Dan Schnur, who was John McCain's communications director in his 2000 presidential run, said Romney's message Thursday, "doesn't need to be 'I feel your pain.'"
"It needs to be 'I've got your back,'" he said.
According to top Romney advisers, his speech has been, "designed specifically to be congruent" with the remarks by vice presidential candidate Rep. Paul Ryan Wednesday night. In that speech, Ryan cast Romney as prepared "to meet serious challenges in a serious way, without excuses and idle words." Ryan's speech, like the remarks offered by New Jersey Gov.
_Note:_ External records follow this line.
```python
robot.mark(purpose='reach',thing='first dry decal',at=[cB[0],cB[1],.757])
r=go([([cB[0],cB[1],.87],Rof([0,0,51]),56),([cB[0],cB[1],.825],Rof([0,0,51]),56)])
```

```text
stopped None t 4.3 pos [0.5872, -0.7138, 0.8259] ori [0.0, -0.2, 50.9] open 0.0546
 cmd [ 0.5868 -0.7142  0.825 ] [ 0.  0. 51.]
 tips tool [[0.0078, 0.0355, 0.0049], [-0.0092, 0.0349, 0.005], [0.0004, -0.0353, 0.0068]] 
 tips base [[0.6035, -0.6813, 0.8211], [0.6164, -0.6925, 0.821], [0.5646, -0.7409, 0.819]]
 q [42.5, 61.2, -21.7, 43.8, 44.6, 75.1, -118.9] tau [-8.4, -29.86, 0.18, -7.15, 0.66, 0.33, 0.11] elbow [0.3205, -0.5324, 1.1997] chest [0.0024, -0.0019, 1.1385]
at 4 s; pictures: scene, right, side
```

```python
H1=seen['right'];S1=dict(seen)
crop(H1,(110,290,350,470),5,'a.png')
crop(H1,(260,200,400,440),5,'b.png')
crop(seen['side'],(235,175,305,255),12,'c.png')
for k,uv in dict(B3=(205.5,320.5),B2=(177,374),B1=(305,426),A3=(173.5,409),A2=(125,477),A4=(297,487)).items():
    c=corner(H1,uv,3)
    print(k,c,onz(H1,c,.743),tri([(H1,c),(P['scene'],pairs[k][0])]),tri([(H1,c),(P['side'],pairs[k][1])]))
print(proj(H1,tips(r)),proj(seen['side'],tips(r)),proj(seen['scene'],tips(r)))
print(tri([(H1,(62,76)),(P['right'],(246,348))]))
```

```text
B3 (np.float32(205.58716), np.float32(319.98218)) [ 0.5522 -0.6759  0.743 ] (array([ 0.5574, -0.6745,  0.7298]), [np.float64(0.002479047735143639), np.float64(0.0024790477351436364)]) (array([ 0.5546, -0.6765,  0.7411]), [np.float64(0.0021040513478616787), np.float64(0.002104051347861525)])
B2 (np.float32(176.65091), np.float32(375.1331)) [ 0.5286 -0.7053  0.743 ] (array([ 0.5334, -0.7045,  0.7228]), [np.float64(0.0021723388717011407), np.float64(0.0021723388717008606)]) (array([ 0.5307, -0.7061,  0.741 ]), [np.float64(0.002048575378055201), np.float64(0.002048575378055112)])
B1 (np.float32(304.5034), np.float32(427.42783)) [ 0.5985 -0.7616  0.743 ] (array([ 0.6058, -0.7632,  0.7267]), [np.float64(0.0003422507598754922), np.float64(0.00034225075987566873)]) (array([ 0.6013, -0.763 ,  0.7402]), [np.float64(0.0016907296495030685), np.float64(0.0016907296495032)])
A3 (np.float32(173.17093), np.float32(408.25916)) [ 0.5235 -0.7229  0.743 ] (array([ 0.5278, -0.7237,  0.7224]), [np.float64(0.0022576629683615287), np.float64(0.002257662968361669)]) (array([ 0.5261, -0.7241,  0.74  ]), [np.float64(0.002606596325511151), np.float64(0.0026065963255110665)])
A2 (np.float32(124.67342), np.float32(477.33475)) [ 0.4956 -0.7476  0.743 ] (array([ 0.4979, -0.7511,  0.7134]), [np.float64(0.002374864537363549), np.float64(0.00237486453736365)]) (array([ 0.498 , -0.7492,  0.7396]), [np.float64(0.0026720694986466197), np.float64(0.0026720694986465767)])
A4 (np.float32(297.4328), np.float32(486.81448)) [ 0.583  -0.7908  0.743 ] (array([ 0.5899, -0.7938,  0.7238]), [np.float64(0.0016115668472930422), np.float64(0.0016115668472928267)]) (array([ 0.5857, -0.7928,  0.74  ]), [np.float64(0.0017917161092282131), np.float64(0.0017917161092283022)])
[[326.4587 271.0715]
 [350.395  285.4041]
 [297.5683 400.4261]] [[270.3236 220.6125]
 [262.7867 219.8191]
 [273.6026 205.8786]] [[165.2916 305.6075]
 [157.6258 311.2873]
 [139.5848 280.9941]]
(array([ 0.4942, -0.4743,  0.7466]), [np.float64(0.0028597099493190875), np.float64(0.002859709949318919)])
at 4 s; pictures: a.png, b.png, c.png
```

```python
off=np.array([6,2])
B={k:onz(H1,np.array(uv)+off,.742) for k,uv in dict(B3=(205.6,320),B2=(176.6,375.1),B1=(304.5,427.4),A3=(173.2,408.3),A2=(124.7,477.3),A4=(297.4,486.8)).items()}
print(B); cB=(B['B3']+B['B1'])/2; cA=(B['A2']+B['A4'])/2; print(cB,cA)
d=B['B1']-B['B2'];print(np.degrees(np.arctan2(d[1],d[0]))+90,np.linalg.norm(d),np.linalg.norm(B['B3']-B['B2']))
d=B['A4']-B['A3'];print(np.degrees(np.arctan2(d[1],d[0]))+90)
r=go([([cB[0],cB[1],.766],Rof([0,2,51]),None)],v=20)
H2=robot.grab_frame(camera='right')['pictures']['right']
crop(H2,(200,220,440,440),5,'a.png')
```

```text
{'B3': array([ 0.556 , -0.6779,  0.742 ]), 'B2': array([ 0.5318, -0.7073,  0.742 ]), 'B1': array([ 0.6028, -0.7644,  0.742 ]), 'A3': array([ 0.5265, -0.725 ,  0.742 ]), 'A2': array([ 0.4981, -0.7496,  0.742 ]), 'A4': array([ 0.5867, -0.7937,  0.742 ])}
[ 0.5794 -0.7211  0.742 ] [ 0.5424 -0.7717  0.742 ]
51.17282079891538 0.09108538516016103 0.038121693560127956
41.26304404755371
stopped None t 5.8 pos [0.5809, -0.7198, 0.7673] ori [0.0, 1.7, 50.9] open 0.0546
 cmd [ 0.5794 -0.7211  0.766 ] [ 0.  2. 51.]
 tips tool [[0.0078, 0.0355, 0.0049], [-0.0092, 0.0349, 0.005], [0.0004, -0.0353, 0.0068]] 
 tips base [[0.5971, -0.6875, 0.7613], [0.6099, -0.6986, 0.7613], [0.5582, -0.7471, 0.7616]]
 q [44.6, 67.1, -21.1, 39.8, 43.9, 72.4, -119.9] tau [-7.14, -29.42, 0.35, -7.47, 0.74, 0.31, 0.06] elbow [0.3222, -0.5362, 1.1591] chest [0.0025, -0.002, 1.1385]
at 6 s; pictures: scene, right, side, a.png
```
Chris Christie Tuesday night, was about taking touch challenges head on and not worrying about whether doing so makes you unpopular. There's a not-so-subtle criticism of President Obama in that message, of course - the man who McCain's 2008 campaign famously dismissed as a celebrity unprepared to lead.
Watch: Paul Ryan's full RNC speechIt's worth noting, however, that the last three American presidents - Mr. Obama, George W. Bush and Bill Clinton - are widely seen as having won office in part based on their likeability and relatability. Bob Shrum, a longtime Democratic insider who wrote Ted Kennedy's concession speech at the 1980 Democratic National Convention, said Romney has "got to deal with the fact that he's seen as stiff and disconnected," and the Democratic message that he favors the wealthy over the middle class.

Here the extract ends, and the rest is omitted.